Sebo de Agrigento no deseaba una novedad a lo Pirro. Quería alertar
a su monarca, pero conservar un resto de aliento para huir luego, junto con él,
en el esquife.
Por lo tanto, en pleno escape, dosificó el esfuerzo y moderó su
carrera dado que le dolía ya un poco el bazo.
Sin embargo, pronto debió abandonar todo cuidado. A sus espaldas le
parecía escuchar el entrechocar de espadas enemigas, el retumbar de cascos de
caballos, el jadeo estremecedor de los elefantes a través de los atanores de
sus trompas proboscídeas.
Dos días y dos noches corrió Sebo de Agrigento, los pies en carne
viva. Más de una vez rodó por los polvorientos senderos, flagelando sus carnes
con las piedras filosas y las zarzas del camino que se prendían a sus cabellos
como queriendo detenerlo. "¡Datenta Sebo! ¡Datenta Sebo!", parecían
rugir las aguas procelosas del Tigris, río que debió cruzar ocho veces,
desorientado.
A pocas leguas de llegar a las amuralladas puertas de Esparta,
macilento y agotado, tuvo la fortuna de caer de bruces frente a una cueva donde
habitaba una anciana macedonia.
La anciana, Argucia de Corinto, lo confortó brindándole agua,
nísperos, dátiles y quesillo de cabra. Le aconsejó, además, que descansara en
su cueva toda una noche antes de reanudar la marcha. Pero Sebo se opuso.
—Debo avisar a Cayo Sempronio y a toda la población de Esparta, que
hemos sido derrotados y que, en un par de jornadas, las tropas de Aníbal y sus
enloquecidos elefantes estarán por acá.
La anciana lo miró con firme conmiseración.
—No envidio tu suerte, muchacho —le dijo luego—. Se ha hecho
habitual una repudiable costumbre, la de matar al mensajero que trae malas
noticias. ¿Conocías tú a Filipo, de Sicilia?
—¿El hijo de Epaminondas, sobrino de Flaminia, nieto de Atajerjes y
Massina, primo de Atilio?
—El mismo. Era mi hijo.
—Sí. Lo conocí en clases de teatro.
—Era mensajero, como tú —se quebró la voz de la anciana—. Cayo
Sempronio lo mandó matar cuando Filipo le informó que Temístocles, su halcón
predilecto, se había estrellado contra un álamo.
—¿Cómo pudo suceder tal infortunio?
—Uno de los cetreros del emperador olvidó quitarle la capucha que
cubre la cabeza de los halcones mientras reposan. El ave fue lanzada a volar y
se aplastó aparatosamente contra un álamo. Mi hijo relató la escena a Cayo
Sempronio y éste ordenó que lo lapidaran.
—Debo irme —cortó la amarga conversación, ansioso, Sebo de
Agrigento.
—Reposa en mi cueva, esta noche —insistió la anciana—. Mañana
estarás fresco y vigoroso para difundir la mala nueva.

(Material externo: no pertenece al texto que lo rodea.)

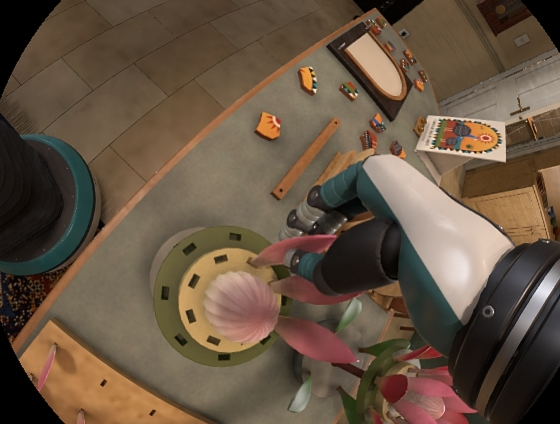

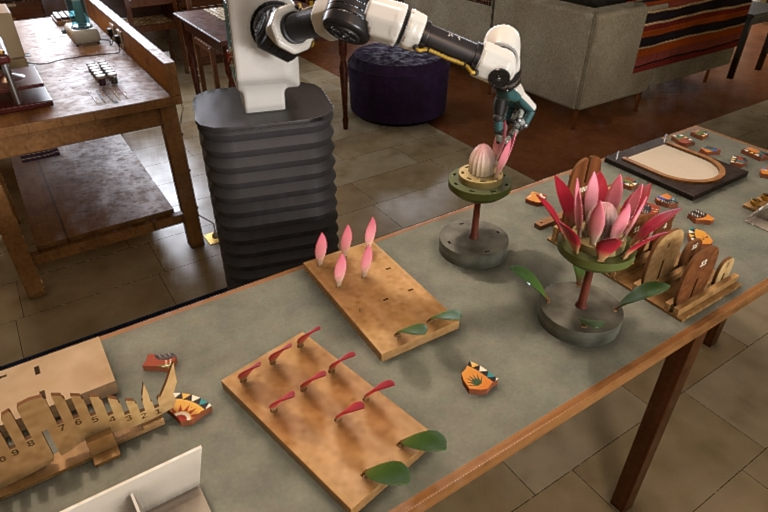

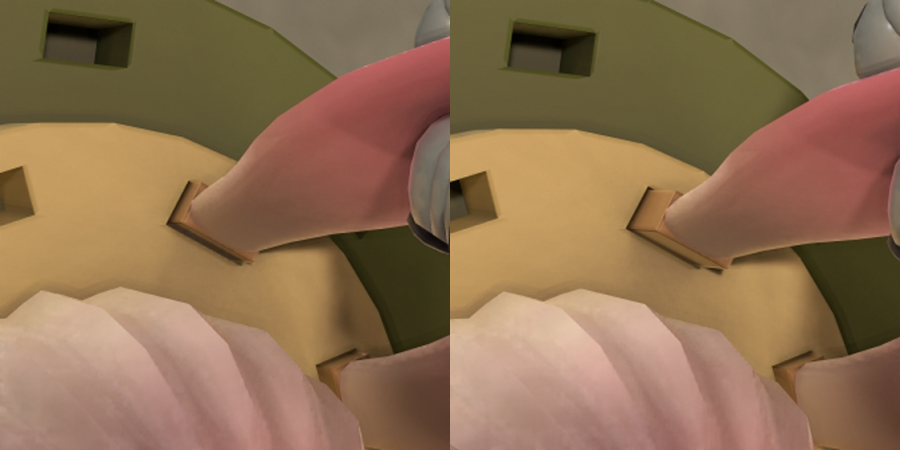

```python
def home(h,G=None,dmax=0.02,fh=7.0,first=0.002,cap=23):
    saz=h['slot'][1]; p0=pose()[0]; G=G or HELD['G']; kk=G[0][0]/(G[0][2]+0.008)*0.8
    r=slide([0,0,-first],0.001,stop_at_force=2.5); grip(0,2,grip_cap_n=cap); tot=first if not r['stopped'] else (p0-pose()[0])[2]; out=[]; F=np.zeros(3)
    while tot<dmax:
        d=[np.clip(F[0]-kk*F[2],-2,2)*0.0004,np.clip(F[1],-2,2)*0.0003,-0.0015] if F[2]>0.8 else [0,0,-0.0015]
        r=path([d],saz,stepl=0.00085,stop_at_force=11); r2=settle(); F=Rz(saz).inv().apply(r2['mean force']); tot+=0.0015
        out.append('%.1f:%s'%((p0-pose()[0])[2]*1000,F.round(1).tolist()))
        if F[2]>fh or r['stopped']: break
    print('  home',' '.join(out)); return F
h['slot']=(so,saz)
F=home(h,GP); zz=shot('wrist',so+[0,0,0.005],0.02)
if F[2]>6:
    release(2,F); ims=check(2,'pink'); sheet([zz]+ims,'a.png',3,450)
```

En eso, dos soldados de Cayo Sempronio acertaron a pasar por el
lugar, montados a caballo.
—¡Sebo! —gritaron, reconociendo al muchacho pese a su aspecto
desgraciado—. ¿Cómo ha terminado la batalla?
—Bien sabes, valiente hoplita —se irguió Sebo—, que nadie puede
enterarse de una noticia antes que Cayo Sempronio. Pero uno de vosotros corra
ya, vuele hasta el palacio para advertir al emperador que voy en camino. El
otro, que me espere acá, mientras me aseo y me alimento, para estar presentable
ante los ojos de los sabios.
Casi de noche, Sebo de Agrigento, hacía su entrada en Esparta, en
ancas de la cabalgadura del legionario. Le sorprendió encontrar a toda la
población despierta, reunida en las escalinatas del foro, portando antorchas y
aguardando las noticias que él debía proclamar.
Sebo había sido veloz como el rayo. Si el éxodo comenzaba de
inmediato, a nadie encontraría Aníbal para sacrificar, burlar, escarnecer o
esclavizar. En el puerto, aguardaba con las velas extendidas el esquife que
podría llevar a Cayo Sempronio a buen recaudo.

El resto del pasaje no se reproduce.